要在一片水泥框架的工地上建立血液透析中心,这不是做梦,是我真正面临的工作。从工程设计开始,反复测量,核算,重新修订合理的透析室施工图纸;治疗空间的设置,基础工程的施工,治疗设备的选择,设施的整体安装,每一处细节都有我们的心血,大家戏称我们认识透析室的每一块砖。水处理系统的调试,血液透析机的安装培训,水质的监测等等。地处高原,遇到各种内地难以想象的问题与意外,近5个月的时间身兼数职的日夜:监工、管家、卫生员、工程师,要学会监察工程质量,监管工人施工,应对突发状况.....多少次出现问题,处理到发生高原反应、忍不住的流泪,平复心情,然后回去接着返工。透析中心初具规模,设备正常运转,终于透析室正式开张了。万里长征才开始了第一步。患者的评估,团队的建设,医护的培训,要建一支带不走的医疗队,我们把规范的血液净化中心留在了雪域高原上。当我再一次回到这里,四年后我的藏族徒弟和学生们严格执行着我们制定的规范制度,维持性透析患者安全接受着治疗,新的医护人员的加入,各项技术项目的开展,患者医疗健康意识的提升,一切是熟悉的,却又是陌生的。我只有感动还有抑制不住的眼泪。

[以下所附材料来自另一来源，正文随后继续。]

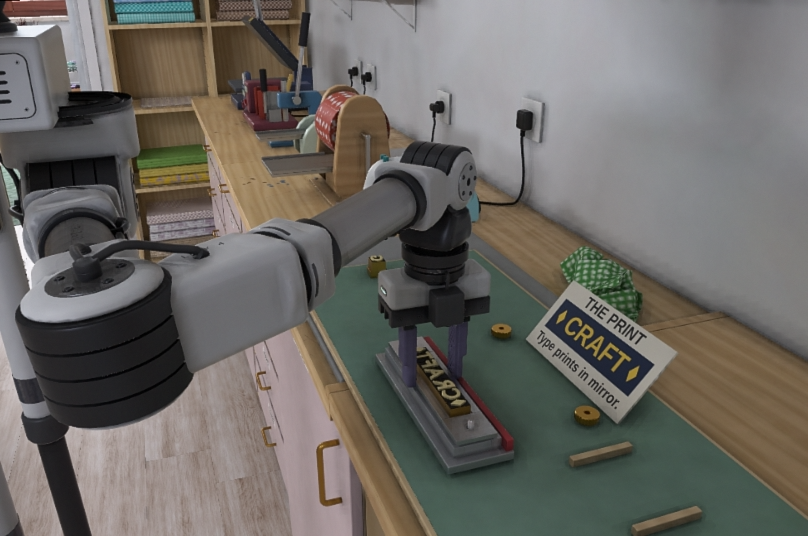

我们而不是我,这是一个真正的我们,是一个团队,在每一个决策每一次攻坚中,有我们的领导,我们的派遣单位,我们的援藏指挥部。都说援藏干部有共同之处,一种甘于奉献的牺牲精神,一腔浪漫的革命情怀,后来发现我们竟然基本都是共产党员。我们每周最重要的聚会是党小组会,无论工作的困难还是生活的琐事,我们一起协商解决。有一个同事是党外人士,在我们共同的协作中他感叹他怎么能不加入党组织呢?那年的七月一日,我们在布达拉宫下的医院大厅,在火红的党旗下重温入党誓词,见证了他成为我们的一员。那一年,我们通过了三甲医院的评审,成为拉萨市属第一家三级甲等医院,提前完成了组团式援藏的既定目标。

拉萨的阳光是灿烂而温暖的,在雨后彩虹的清晨,在结束繁忙的工作的午后,在华灯初上的夜晚,我最愿意去布宫广场散步。那里音乐喷泉起舞的第一支曲子是藏族歌手才旦卓玛的《唱支山歌给党听》,每当听到这首歌,我就会有感同身受的触动。

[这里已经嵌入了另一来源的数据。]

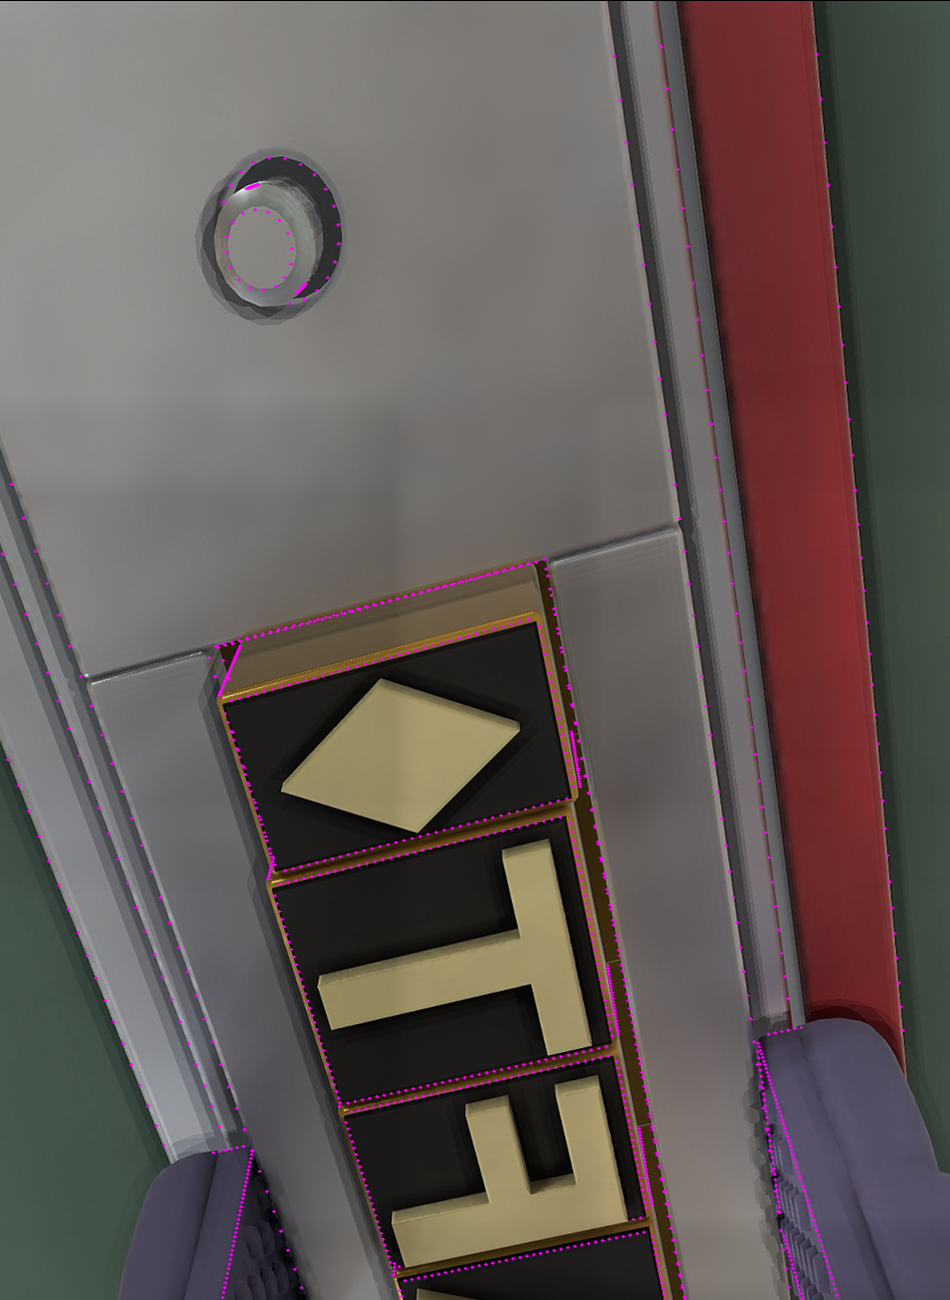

我曾在布宫脚下碰到一群骑自行车由成都来到拉萨的大学生,孩子们特别兴奋,抑制不住的激动,述说自己骑车进藏的感受:我要感谢父母,感谢队友,感谢自己,同时,我们最应该感谢的是中国共产党,没有共产党,西藏连公路都没有,哪里能够骑车到拉萨,骑车上高原?

有人问我,在西藏工作最深的印象是什么。我回答说,是在海拔5000米的高原上,藏民房前屋后那些高高飘扬的五星红旗和鲜红的党旗。